According to the Eurostat release from 2011, almost 30% of all tertiary-educated migrants in Europe (which is around ten million) are over-qualified and de-scaled women of active working age. Alongside the structural and cultural factors that explain this disadvantage of high-skilled women migrants, the scholarly literature documents also the negative impact of the global financial crisis and related economic austerity measures on high-skill migration (HSM) (Arslan et al. 2014; Bettio 2012; Cerna 2010; Cerna and Hynes 2009; Ghosh 2013; Kofman 2013; Kuptsch 2012).
Generally speaking, HSM remains an underdeveloped area of research, particularly when applied to women as high-skill migrants (Boyd and Grieco 2003; Kofman 2012; 2013; Mahroum 2001; Morokvasic 1984; Piper 2008; Rubin et al. 2008). In this reference, Kofman (2013), however, notes that similar to the overall HSM scholarship, which has largely ignored the gender dimension, studies of the relationship between the current economic recession and HSM flows have been persistently gender blind. What particular socio-economic needs do highly skilled migrant women have when facing the crisis? What strategies of economic integration and re-skilling can they develop in such conditions? How does their ability to survive through or surrender to the crisis interact with the social structures of the family and community? To what extent is the European policy responsive to their problems while focusing on the post-crisis recovery?
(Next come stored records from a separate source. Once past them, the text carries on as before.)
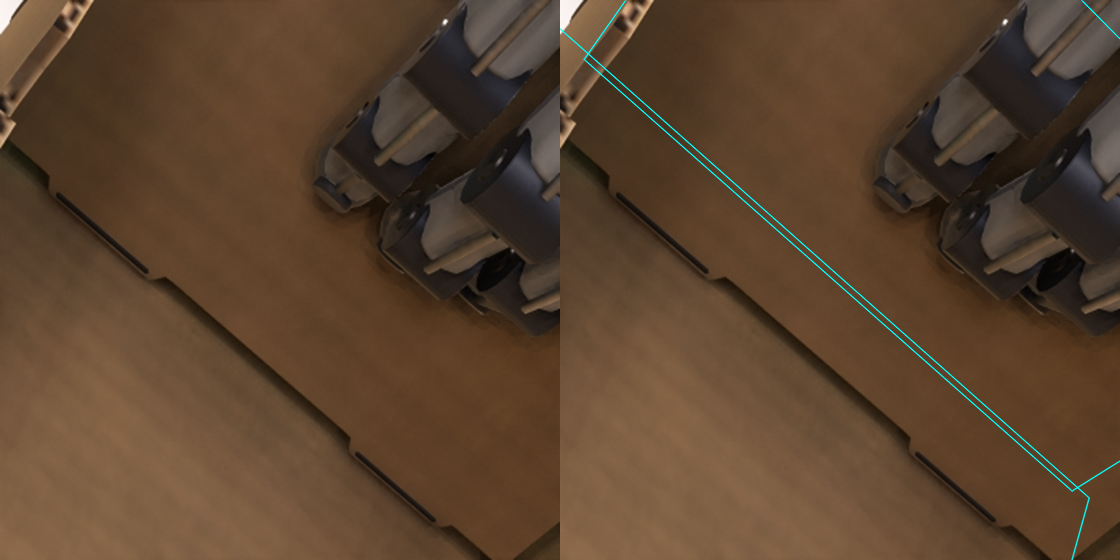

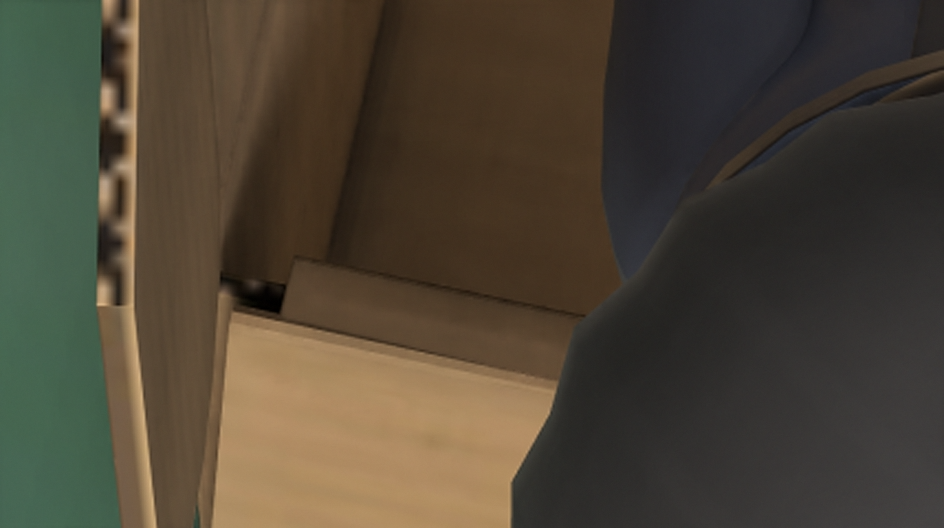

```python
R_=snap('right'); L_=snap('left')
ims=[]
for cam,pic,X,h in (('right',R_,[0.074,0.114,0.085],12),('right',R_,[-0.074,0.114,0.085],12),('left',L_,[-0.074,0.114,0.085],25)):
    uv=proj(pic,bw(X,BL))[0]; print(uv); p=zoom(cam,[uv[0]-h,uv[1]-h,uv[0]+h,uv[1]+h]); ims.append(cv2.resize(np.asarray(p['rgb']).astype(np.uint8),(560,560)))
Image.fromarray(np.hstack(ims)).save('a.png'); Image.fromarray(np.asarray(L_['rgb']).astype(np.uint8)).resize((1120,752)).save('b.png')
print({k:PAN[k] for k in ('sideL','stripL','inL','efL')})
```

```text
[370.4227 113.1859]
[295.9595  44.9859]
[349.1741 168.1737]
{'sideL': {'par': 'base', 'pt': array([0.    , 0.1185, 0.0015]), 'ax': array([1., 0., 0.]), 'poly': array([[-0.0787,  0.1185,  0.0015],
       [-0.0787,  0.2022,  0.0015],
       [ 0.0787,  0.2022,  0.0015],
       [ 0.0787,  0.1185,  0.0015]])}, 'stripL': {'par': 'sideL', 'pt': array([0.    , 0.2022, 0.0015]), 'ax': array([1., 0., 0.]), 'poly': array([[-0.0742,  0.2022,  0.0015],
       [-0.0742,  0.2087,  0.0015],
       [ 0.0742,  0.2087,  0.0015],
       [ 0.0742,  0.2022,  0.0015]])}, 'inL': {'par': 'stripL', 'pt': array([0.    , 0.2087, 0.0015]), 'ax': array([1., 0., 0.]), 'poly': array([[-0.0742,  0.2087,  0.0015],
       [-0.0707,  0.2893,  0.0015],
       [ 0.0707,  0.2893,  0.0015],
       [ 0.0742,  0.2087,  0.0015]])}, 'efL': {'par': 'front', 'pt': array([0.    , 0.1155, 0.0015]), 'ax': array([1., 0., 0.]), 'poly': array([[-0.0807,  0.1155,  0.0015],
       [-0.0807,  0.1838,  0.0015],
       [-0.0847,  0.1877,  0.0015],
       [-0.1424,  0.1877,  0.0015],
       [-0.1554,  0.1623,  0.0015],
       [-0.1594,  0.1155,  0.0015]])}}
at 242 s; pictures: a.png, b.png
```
Seeking the answers, this book explores the complex relationship between gender and HSM in general and focuses specifically on the impact of the current economic crisis on highly skilled female migrants. The purpose of the book is to produce new inter-disciplinary knowledge bringing together these three areas of research – gender studies, recession scholarship and studies of high-skill migration – that have so far developed in isolation. This book focuses specifically on the impact of the global financial crisis on the high-skill migration of women – an impact that is difficult to measure. It looks not only at typically gendered labour market sectors (such as nurses) but also at engineers, entrepreneurs or academics, with a special focus on the crisis-afflicted eurozone (which consists of Ireland and the four Southern European countries of Greece, Italy, Spain and Portugal). Our findings lead to the development of a relevant research agenda on female HSM.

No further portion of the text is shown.